Depuis plus de 10 ans, Qualcomm fabrique certaines des puces ARM les plus puissantes pour les smartphones Android. Mais les puces de l’entreprise pour les ordinateurs portables ? Jusqu’à présent, elles ont été plutôt médiocres.

Aujourd’hui, l’entreprise espère inverser la tendance avec une toute nouvelle gamme de puces Snapdragon X Series pour les PC sous Windows. Ce seront les premières puces de Qualcomm à exploiter la technologie développée par Nuvia, une startup de conception de puces que Qualcomm a rachetée il y a quelques années.

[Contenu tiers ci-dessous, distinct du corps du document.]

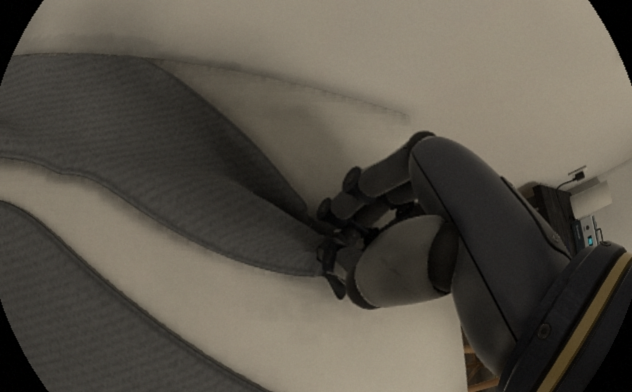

Qualcomm ne donne pas encore beaucoup de détails sur ses prochaines puces — nous devrons attendre le Snapdragon Summit qui aura lieu plus tard dans le mois pour en savoir plus sur les caractéristiques réelles et, espérons-le, sur les performances.

Mais, Qualcomm annonce la nouvelle marque Snapdragon X pour les prochaines puces et confirme qu’elles utiliseront les cœurs de processeurs Oryon personnalisés de Qualcomm plutôt que des conceptions ARM standard.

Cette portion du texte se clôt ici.